But a few weeks ago I had another thought, and this one feels good. Nearly two years ago I started a Patreon, and have occasionally posted short ramblings and photos, but I’ve always intended to do more. The support that I’m getting there has been phenomenal and has meant so much to me, especially because my patrons aren’t getting much directly from the site- no real bonuses or perks. They’re supporting the work I’ve already done, and whether the know it or not, are giving me a tremendous amount of encouragement to keep chipping away.

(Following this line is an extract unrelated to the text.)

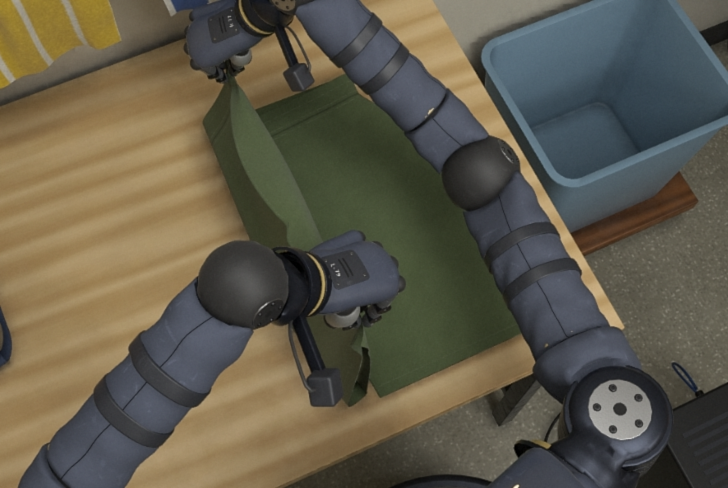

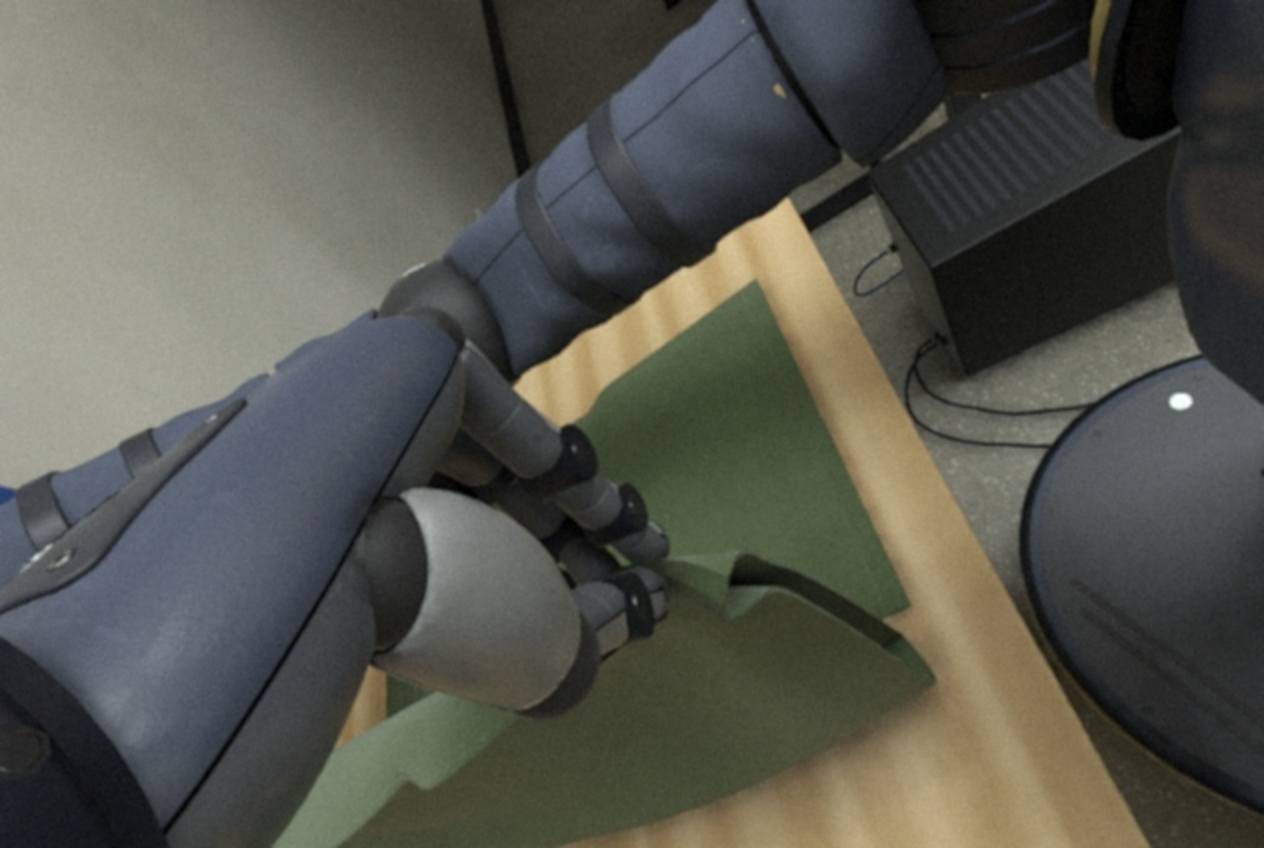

But then it occurred to me- Patreon would be the perfect place to publish these essays I’ve been working on/dreaming up! I always worried that posting regularly to Patreon would take away from what I would share on this blog, and would also take away from the precious time I have to work on my book. And those concerns are legitimate, but I think an essay a month is more than do-able. It will keep my writing muscles strong, it will motivate me to write out some of the stories I’ve been meaning to share, and it will give those stories a place.

To have access to the stories, readers will need to sign up to be a patron (it’s easy and I’ve included several levels from as little as $1 or $3 a month), and patrons can cancel at any time. To give you a little taste, I’m making September’s essay public for the rest of the month (which means you can read without signing up to be a patron). It’s a slightly altered excerpt from the book I’m working on about my first Camino, and this section includes my arrival in Saint-Jean-Pied-de-Port and what it was like to face the beginning of a 500-mile long walk.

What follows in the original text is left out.